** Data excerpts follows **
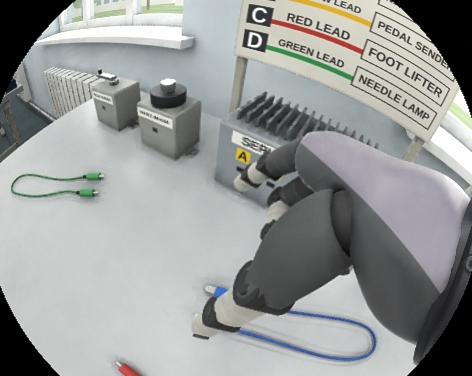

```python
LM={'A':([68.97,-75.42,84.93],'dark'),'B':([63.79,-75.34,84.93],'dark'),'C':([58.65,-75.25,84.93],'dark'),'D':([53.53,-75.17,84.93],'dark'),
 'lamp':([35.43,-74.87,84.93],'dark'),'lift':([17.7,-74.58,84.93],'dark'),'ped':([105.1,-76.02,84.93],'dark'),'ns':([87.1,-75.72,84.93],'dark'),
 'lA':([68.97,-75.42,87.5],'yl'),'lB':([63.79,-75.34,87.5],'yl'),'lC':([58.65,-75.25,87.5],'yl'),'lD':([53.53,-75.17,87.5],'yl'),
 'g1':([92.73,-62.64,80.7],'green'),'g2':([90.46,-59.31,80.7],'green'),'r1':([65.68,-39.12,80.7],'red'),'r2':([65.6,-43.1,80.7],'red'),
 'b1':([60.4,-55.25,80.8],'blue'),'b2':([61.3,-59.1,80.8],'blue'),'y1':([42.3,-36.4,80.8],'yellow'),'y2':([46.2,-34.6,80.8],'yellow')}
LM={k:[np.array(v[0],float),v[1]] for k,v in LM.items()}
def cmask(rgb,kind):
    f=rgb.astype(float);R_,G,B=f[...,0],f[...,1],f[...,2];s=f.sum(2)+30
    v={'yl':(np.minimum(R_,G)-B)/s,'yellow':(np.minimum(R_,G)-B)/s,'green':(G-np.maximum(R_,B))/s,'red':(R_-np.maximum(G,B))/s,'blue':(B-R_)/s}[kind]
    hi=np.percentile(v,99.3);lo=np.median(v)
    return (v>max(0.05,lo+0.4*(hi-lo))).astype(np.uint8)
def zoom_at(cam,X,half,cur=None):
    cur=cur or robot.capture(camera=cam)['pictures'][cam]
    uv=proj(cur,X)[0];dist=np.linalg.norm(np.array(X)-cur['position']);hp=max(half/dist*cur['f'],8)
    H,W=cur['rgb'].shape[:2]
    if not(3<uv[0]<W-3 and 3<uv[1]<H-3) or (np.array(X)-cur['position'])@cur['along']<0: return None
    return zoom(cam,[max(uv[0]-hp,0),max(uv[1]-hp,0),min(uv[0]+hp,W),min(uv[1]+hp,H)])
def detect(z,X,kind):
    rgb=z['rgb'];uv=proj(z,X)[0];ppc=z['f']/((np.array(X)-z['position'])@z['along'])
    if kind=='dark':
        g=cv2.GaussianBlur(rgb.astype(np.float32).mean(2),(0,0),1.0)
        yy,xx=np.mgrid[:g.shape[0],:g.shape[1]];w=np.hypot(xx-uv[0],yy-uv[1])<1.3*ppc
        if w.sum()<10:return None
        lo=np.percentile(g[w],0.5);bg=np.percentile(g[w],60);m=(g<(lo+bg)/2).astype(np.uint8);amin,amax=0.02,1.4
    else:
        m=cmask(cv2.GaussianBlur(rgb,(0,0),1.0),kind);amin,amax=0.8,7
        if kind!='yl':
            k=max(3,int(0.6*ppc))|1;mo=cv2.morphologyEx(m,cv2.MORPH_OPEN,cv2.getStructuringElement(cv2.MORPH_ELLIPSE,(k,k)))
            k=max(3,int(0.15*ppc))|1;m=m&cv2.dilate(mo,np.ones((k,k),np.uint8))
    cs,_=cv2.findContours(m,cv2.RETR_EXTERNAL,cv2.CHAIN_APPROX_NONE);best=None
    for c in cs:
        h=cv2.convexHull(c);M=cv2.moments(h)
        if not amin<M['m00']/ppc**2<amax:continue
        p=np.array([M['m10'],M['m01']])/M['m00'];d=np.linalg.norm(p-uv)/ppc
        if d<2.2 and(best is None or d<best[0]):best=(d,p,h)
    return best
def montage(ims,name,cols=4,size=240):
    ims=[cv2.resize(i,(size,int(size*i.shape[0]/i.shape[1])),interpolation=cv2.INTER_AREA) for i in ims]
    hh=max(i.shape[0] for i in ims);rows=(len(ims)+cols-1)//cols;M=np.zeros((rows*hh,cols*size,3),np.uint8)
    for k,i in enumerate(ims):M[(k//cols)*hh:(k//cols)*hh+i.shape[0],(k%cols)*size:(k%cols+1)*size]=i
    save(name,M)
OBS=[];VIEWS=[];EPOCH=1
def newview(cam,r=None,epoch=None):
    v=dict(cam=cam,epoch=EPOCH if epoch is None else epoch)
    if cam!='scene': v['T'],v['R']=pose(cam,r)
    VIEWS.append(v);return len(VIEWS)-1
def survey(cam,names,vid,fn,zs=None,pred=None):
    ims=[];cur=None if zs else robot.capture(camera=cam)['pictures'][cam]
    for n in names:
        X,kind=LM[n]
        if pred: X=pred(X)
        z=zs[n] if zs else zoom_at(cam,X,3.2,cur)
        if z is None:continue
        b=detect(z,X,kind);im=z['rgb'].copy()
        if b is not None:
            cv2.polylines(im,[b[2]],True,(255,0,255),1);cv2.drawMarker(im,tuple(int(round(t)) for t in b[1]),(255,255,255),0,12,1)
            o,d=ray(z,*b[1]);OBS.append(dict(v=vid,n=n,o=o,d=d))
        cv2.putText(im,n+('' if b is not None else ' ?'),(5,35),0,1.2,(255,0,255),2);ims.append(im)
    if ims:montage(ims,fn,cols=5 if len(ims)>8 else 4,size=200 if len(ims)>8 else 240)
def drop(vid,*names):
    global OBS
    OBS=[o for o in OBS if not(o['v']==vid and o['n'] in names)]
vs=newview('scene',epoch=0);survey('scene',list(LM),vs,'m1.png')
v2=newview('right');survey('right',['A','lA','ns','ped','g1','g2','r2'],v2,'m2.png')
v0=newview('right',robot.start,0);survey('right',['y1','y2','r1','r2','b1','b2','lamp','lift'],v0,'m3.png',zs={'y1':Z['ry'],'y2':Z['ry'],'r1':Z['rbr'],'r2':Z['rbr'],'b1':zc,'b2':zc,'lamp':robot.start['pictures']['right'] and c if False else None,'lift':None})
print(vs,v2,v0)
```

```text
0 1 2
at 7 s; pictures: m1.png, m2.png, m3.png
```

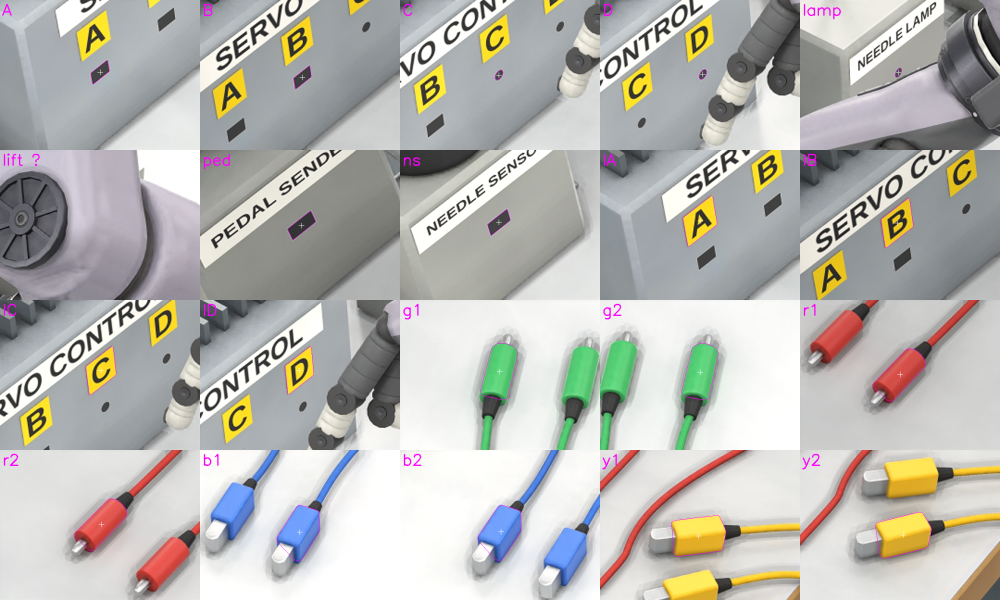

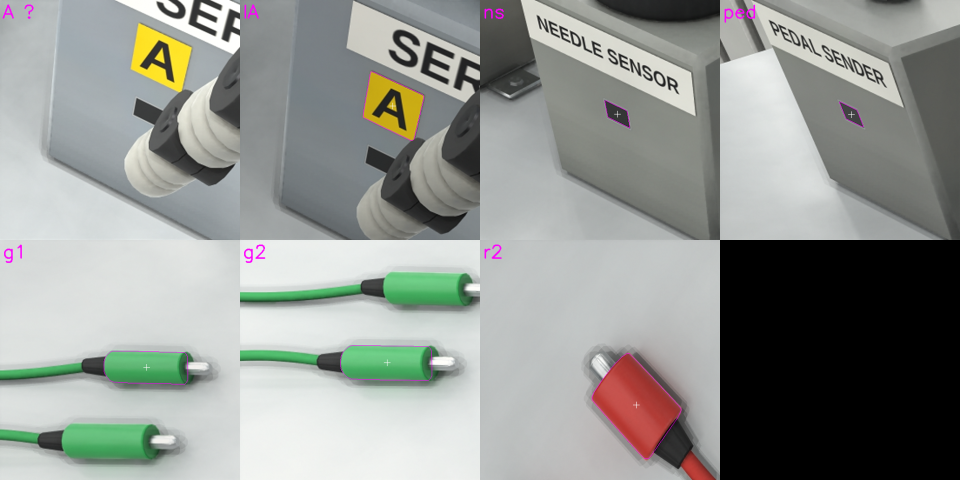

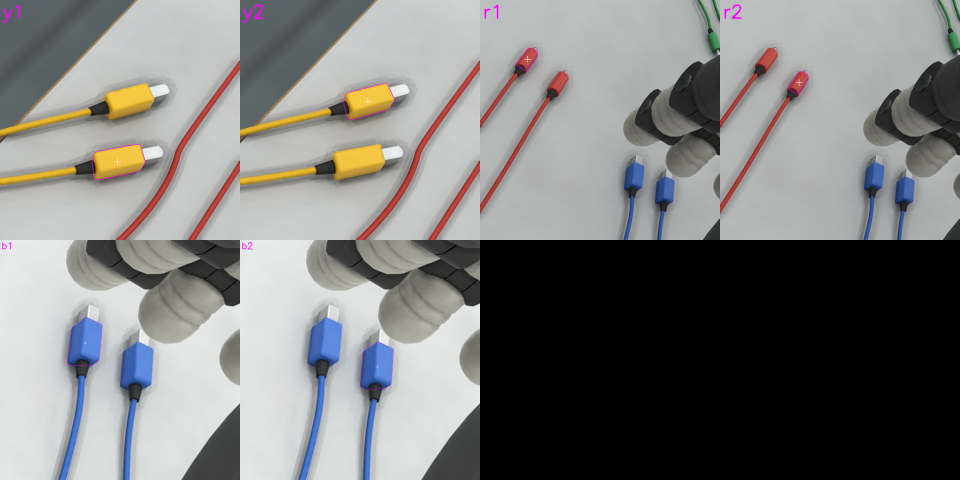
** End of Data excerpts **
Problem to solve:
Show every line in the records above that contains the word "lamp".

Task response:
 'lamp':([35.43,-74.87,84.93],'dark'),'lift':([17.7,-74.58,84.93],'dark'),'ped':([105.1,-76.02,84.93],'dark'),'ns':([87.1,-75.72,84.93],'dark'),
v0=newview('right',robot.start,0);survey('right',['y1','y2','r1','r2','b1','b2','lamp','lift'],v0,'m3.png',zs={'y1':Z['ry'],'y2':Z['ry'],'r1':Z['rbr'],'r2':Z['rbr'],'b1':zc,'b2':zc,'lamp':robot.start['pictures']['right'] and c if False else None,'lift':None})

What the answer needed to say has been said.